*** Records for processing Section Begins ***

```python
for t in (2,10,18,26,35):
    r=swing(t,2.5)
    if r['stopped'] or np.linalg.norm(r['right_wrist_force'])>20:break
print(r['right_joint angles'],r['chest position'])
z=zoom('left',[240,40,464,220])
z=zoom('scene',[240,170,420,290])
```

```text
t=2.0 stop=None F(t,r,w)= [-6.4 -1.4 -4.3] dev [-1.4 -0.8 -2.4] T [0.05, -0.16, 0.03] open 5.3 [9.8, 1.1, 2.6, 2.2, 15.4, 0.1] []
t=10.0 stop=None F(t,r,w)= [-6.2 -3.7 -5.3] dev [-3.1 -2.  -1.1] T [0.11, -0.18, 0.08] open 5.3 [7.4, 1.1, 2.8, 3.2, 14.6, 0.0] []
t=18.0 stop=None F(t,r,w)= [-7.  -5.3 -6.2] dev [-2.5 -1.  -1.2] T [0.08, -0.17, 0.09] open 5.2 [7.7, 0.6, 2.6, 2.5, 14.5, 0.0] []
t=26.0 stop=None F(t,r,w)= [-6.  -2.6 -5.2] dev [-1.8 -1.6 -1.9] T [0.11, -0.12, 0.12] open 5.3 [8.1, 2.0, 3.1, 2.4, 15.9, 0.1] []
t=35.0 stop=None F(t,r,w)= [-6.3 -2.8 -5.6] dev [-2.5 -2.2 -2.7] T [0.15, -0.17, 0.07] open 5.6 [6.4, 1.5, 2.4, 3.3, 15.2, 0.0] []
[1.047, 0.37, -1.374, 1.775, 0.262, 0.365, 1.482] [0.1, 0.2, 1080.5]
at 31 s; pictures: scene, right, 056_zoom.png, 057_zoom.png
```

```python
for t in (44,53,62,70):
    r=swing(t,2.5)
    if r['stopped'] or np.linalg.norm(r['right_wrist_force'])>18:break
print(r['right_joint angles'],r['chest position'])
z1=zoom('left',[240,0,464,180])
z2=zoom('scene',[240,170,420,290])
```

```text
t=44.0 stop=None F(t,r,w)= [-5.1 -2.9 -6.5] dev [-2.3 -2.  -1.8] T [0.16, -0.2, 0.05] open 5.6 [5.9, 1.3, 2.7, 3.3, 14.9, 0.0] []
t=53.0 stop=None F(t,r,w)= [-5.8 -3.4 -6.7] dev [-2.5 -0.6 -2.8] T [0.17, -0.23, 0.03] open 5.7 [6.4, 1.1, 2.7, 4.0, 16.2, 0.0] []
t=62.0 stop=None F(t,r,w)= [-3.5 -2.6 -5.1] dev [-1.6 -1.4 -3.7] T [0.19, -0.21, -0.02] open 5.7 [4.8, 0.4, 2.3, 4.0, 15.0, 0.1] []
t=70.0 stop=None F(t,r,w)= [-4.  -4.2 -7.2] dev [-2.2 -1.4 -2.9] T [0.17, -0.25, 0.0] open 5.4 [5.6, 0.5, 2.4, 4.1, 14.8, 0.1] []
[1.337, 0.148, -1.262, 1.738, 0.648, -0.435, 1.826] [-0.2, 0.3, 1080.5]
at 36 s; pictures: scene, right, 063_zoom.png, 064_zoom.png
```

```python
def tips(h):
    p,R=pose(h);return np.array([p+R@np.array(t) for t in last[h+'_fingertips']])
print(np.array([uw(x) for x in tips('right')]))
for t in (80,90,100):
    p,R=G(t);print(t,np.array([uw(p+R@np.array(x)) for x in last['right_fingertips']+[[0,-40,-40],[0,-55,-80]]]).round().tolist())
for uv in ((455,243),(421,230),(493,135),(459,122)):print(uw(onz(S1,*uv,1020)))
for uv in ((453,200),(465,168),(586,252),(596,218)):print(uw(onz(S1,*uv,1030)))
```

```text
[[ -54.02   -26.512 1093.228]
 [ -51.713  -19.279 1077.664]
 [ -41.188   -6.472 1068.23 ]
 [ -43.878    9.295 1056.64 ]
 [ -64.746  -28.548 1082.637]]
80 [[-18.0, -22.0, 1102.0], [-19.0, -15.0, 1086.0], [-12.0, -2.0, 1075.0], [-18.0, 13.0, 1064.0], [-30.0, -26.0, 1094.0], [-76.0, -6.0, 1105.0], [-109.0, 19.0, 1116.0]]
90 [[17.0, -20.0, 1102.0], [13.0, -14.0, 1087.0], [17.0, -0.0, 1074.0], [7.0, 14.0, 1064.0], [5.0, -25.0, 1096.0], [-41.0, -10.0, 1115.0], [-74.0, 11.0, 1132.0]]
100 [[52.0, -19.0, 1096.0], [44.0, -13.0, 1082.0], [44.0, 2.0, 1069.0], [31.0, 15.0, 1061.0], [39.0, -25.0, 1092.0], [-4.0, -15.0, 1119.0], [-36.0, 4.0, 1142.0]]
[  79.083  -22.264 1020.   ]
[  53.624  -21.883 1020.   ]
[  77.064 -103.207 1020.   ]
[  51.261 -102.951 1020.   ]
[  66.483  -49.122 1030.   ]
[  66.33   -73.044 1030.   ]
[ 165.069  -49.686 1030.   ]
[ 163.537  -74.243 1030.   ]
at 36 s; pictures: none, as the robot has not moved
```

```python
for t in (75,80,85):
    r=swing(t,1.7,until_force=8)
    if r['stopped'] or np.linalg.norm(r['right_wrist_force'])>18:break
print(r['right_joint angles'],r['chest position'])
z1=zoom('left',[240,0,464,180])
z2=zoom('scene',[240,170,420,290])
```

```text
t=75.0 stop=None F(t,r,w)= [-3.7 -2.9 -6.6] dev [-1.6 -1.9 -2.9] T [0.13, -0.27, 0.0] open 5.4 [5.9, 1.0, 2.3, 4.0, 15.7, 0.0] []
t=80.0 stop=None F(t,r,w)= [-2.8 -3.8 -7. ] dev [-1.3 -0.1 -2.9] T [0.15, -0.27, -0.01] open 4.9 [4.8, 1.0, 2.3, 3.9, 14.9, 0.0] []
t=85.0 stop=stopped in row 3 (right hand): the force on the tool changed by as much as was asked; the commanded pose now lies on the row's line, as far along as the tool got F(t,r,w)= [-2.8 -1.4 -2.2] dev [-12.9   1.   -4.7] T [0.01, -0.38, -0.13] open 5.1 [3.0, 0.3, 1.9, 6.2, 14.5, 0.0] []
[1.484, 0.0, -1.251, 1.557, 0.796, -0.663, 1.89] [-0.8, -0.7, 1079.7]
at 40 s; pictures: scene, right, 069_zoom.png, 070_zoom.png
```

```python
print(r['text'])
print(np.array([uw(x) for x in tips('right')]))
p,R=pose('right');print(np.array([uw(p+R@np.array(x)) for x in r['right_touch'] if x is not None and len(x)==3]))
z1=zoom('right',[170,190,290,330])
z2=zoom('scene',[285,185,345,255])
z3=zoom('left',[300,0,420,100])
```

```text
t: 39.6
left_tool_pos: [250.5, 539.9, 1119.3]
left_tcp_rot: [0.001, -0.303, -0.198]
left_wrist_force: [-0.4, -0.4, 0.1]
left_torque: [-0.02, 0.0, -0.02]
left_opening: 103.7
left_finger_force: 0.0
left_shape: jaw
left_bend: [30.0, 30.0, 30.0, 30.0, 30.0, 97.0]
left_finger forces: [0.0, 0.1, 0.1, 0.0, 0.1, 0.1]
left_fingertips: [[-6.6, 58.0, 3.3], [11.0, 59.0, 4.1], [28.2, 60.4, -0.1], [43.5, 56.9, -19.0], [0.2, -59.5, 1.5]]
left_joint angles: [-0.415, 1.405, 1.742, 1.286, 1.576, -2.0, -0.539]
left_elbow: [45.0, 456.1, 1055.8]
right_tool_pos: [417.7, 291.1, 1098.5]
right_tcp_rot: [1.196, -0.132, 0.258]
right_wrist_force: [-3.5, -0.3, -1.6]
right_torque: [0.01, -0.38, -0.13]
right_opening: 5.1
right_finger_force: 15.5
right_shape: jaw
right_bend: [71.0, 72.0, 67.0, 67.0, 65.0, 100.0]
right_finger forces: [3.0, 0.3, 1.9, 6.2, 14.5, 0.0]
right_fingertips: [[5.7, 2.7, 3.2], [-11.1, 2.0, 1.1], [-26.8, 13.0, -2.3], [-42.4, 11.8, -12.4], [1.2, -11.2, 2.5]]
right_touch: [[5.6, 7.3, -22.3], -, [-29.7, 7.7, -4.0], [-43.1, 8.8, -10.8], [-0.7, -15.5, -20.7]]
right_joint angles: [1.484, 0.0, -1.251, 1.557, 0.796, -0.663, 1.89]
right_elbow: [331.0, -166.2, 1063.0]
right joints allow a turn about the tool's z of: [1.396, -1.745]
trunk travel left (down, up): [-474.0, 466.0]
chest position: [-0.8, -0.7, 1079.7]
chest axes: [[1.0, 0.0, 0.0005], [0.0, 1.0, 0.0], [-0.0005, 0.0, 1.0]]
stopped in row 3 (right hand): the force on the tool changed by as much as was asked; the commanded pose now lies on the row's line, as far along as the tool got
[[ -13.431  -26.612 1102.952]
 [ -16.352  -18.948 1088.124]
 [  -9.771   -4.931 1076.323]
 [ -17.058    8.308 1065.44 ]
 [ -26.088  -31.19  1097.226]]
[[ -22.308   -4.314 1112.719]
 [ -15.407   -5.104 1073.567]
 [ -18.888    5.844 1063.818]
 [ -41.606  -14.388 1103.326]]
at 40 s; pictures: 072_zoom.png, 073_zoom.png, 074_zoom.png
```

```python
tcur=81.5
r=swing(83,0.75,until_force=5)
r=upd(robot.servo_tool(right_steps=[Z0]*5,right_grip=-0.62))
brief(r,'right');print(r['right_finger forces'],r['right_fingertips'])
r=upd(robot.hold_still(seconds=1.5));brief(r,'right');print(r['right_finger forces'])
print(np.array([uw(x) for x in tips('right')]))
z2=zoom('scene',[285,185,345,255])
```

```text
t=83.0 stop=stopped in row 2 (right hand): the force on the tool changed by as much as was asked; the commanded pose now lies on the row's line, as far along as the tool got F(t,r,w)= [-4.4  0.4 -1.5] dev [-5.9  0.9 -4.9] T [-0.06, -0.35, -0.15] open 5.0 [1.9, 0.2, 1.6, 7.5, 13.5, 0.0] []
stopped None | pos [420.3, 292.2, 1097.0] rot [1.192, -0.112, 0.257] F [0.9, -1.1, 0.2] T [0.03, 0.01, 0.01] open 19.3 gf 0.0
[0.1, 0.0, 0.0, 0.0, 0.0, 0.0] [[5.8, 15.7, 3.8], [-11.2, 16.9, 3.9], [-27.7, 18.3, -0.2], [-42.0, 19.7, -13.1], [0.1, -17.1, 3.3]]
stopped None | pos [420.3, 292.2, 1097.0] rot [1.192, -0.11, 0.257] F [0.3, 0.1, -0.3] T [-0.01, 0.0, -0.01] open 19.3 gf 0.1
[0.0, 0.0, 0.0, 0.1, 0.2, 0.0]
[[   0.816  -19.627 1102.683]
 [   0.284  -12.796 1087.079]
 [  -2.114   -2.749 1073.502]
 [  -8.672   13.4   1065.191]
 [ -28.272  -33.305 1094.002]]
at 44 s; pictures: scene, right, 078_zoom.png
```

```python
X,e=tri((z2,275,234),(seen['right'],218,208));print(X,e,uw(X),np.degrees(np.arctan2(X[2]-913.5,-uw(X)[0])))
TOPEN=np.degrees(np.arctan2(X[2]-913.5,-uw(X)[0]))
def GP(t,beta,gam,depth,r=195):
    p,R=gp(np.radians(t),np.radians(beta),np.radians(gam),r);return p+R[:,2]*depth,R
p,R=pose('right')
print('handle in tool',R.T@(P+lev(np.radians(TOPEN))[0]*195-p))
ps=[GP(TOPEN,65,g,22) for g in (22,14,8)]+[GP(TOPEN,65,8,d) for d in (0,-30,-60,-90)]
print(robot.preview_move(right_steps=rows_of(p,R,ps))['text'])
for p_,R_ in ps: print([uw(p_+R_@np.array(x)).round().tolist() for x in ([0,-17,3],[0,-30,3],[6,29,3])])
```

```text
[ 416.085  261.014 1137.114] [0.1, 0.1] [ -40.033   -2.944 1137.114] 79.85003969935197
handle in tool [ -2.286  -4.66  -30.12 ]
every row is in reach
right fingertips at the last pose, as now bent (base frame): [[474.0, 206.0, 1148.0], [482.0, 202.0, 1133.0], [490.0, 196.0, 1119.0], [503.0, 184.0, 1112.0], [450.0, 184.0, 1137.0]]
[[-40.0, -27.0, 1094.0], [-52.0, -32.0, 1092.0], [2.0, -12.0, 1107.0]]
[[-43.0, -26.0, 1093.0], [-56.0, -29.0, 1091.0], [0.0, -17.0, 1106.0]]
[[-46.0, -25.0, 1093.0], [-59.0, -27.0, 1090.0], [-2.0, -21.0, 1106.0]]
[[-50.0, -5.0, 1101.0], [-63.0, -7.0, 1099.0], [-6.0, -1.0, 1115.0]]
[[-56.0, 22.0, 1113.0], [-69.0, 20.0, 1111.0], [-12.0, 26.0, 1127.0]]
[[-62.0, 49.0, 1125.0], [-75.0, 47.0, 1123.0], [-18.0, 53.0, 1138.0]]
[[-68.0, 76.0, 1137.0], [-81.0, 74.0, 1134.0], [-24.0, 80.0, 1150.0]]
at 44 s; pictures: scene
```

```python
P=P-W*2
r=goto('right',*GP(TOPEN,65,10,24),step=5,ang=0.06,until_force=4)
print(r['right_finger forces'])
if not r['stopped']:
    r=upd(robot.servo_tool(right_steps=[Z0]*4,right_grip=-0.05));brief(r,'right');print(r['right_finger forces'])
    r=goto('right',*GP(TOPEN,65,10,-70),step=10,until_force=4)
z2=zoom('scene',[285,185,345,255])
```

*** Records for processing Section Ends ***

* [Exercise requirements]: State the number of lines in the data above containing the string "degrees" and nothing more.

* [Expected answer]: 2